À une époque où les langues foisonnent, où les connexions se multiplient, où les partages abondent, où les amitiés se font plus virtuelles que réelles, où les relations se multiplient en toutes sortes, réelles ou imaginaires, une équation s'est instaurée qui nous égare quant à nos modes de vie . Être seul équivaut à être seul. Or, c'est tout le contraire : si nous apprenons à apprécier notre propre compagnie, à découvrir notre être profond, à aplanir les aspérités qui nous habitent, le désir d'être entouré, de ne pas être seul, ne peut que croître. Et lorsque nous nous sentons bien dans notre peau, il devient presque naturel de se sentir bien avec les autres. En revanche, si un vide intérieur nous habite et que nous pensons ne pouvoir le combler qu'en nous enivrant de compagnie , de liens et de « j'aime », nous ne pouvons que sombrer dans le marécage d'une solitude absolue . Nous gaspillons alors notre équilibre, notre sérénité et une part essentielle de la beauté de la vie.
ÊTRE BIENVEILLANT AVEC SOI-MÊME, UN CHOIX DE LIBERTÉ
Être avec soi-même est un choix de véritable liberté , un lâcher-prise, porté par les vents de l'autocritique, du souvenir , de la réminiscence, voire par la recherche de choses inconnues, peut-être refoulées ou enfouies, qui résident en nous. C'est seulement dans la liberté que nous pouvons nous comprendre, nous appréhender pleinement . Et, encore une fois : plus nous sommes libres, plus nous désirerons des compagnons, des amis, une famille, eux aussi libres. Si nous nous sentons libres, nous nous éloignerons d'autant plus de l'idée même de dominer ou d'écraser autrui , de nous bercer d'illusions, ou plus cyniquement, de croire aimer notre victime.

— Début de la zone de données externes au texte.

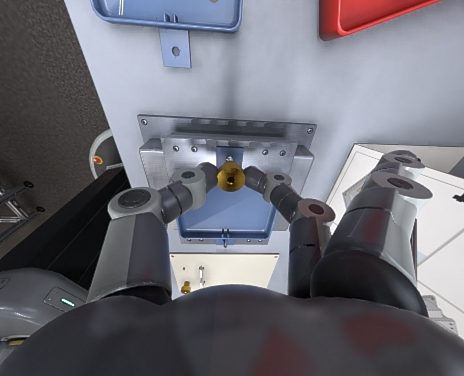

En compagnie de son propre moi, qui n'a rien à voir avec un narcissisme égocentrique, le surmoi étant toujours à l'œuvre, la beauté, l'émotion et le plaisir sont amplifiés, non amoindris. Un coucher de soleil comme un tableau, la splendeur naturelle d'une fleur ou d'une plante comme la beauté d'un paysage, le plaisir d'un parfum : tout est apprécié et nous imprègne, corps et âme, si nous ouvrons les portes de notre intériorité . Si nous pouvons être avec nous-mêmes. Dans cette forme de solitude bienfaisante que le poète et écrivain John Milton appelait « la meilleure compagnie », attendant le « doux retour » vers les autres.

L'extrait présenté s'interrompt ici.